I intend to hit all of the lower 48 states over the course of six months; at least, that's the plan. But the overwhelming nature of this initiative, appealing though it may seem in my mind, becomes apparent coming off the front range of the Rockies. It's a simple matter of logistics, really. I'm not entirely sure it's possible to hit all 48 states in six months driving solo. We have been on the road non-stop for 24 hours straight, and we have only gotten (barely) through the Rockies, and that's ONLY because there are other drivers along with me.

If I go alone, I will have to keep a much more regular schedule.
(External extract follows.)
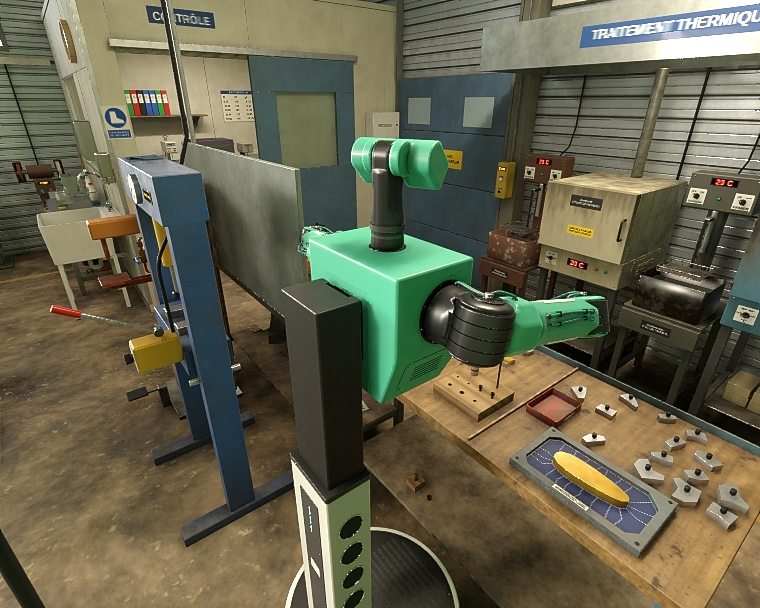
I won't be able to sleep while someone else carries on driving; I'll have to pull in somewhere, get a hotel room, stop, which brings up another issue: the logistics of hotel stays. I understand now Steinbeck's need for Rocinante in Travels With Charley, the need to be, at least most of the time, a self-sustaining entity. Six months worth of hotel stays would run into obscene amounts of money, and would not always be the most savory option, even if it were something I could afford. 

Steinbeck cobbled together a customized camper truck for his journey. For me, an RV is the logical answer, but do I want to go there...?

Not to mention I will be older than I am now when I go, and that will make a difference. I'm still in decent shape physically, but I do understand more than I ever thought I would the little aches and pains grown-ups were always grunting and griping about when I was a kid, the groans that serenaded something as seemingly simple as getting up, and the descending sigh of relief that accompanied sitting down.

But hell, Steinbeck was almost 60 when he did it. If he hacked it, I certainly can!

I just think I better make it 50.

I know I'd rather make it 50.

By the time Colorado becomes Nebraska, I am fast asleep, and already taking that road trip in my dreams.

Of course, in the dream, as in all dreams, I'm 25 forever.